Liza’s face turned as white as snow as her hand sprang to her stomach. She resembled a deer caught in headlights.

I whispered, “Your wife doesn’t seem to agree with you,” “I’m going to assume that your adorable children don’t resemble you in the slightest, Chris. Do you believe that they inherit their mother’s traits?

I’d obviously touched a nerve. Chris turned to scowl at Liza, his face burned redder than a ripe tomato.

“Babe,” she said in a tremulous murmur. It isn’t what you believe. I cherish you. I genuinely adore you.

I cocked my head, examining them both as though they were interesting species. “Yes, you do. Apparently, though, he is not the source of those babies. To be honest, I don’t blame you; it could have been easier to simply visit a sperm bank, but at least you managed to silence him about having children.”

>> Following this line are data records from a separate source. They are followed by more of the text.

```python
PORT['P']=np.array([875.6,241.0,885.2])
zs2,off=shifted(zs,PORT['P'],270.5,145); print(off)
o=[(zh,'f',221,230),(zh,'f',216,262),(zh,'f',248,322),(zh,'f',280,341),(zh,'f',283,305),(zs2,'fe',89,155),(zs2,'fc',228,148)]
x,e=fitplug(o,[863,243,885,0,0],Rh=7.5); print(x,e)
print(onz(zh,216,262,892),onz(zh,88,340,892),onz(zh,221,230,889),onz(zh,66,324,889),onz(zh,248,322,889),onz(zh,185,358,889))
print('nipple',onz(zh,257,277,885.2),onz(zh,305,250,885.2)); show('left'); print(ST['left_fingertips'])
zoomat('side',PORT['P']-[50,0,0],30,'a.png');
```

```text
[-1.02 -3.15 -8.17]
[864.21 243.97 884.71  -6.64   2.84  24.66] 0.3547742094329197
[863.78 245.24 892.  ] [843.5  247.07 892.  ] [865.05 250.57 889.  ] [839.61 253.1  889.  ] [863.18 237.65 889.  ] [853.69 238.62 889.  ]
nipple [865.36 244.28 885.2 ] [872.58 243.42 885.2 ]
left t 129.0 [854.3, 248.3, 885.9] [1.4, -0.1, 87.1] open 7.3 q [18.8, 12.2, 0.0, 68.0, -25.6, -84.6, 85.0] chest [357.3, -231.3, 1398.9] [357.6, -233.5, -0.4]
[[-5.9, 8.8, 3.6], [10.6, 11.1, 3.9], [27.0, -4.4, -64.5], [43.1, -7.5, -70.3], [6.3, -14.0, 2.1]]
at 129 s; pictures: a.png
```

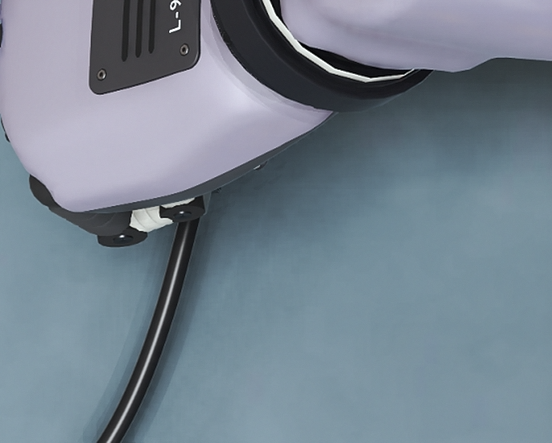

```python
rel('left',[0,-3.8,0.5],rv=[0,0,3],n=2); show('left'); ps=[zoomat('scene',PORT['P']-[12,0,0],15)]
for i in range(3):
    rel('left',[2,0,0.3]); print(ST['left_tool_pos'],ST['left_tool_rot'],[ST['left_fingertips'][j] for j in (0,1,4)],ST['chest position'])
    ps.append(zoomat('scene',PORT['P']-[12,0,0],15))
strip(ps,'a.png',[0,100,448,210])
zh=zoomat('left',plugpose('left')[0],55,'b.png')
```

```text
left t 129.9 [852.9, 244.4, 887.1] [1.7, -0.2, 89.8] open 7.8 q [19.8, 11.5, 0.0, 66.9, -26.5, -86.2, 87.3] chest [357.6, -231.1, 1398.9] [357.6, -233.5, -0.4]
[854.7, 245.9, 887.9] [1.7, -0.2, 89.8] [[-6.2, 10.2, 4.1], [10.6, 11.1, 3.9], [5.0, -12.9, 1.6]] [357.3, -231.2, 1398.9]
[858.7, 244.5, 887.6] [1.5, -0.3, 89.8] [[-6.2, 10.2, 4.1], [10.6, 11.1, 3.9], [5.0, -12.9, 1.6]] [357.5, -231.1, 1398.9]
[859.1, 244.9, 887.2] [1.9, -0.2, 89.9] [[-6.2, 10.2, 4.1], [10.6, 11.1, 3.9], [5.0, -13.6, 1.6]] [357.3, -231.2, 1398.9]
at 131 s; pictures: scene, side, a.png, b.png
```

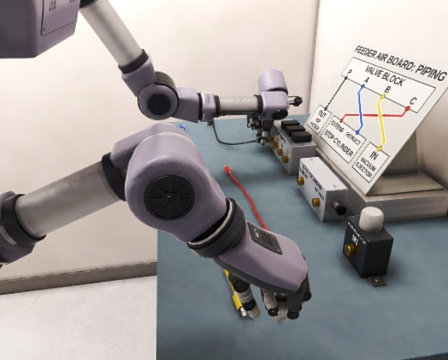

The quiet was overwhelming. My ex’s swaggering confidence vanished, and he appeared like a young boy who had lost his mother in a busy store.

He mumbled, “The kids…” “My kids…”

“Whose kids?” I inquired politely and softly.

At that moment, Liza began to cry—those silent tears that appear when everything changes around you. Black streams of mascara trickled down her cheeks.

With an almost audible voice, he asked her, “How long?” “How long have you been lying to me?”

As if the world had timed it just, a nurse opened the door, pointed to me, and exclaimed: “Ma’am? Your first ultrasound is scheduled.

It was the ideal irony. My ex’s world fell apart like a house of cards, and here I was, finally getting to see my baby.

We left them in a stillness so oppressive it could shatter glass as we went together toward that door.

I didn’t turn around. Why would I?

After three weeks, I was folding little onesies when my phone buzzed.

My blood ran cold when I saw that the caller ID was Chris’s mother.

“Do you realize what you’ve done?” When I replied, Chris’s mother let out a cry. “He underwent paternity testing! He doesn’t have any of those kids! Not one! He’s divorcing that chick now! He has kicked her out while she is eight months pregnant.

I responded gently, “That sounds difficult,” as I looked at a small yellow sleeper with ducks on it.

“Hard? Everything was damaged by you! “He cherished those kids!”

“Well, if he’d gotten tested years ago instead of blaming me for his problems, he wouldn’t be in this situation, would he?” My voice was as quiet as still water as I answered. “Seems to me more like Chris just got a healthy dose of karma.”

“You’re evil,” she shot back. “You destroyed an innocent family.”

I blocked her number after hanging up. Then, with baby clothes and hope all about me, I sat in the nursery and laughed until my eyes welled up with tears.

I felt the familiar flutter of warmth as I rubbed my expanding stomach.

My darling. The child I’d longed for for years, and the indisputable evidence that I was never the issue.

Sometimes the most destructive weapon you have is the truth. Justice can sometimes speak in your voice and wear your face.

Living a good enough life that when your past tries to harm you, it ends up destroying itself is sometimes the best kind of retaliation.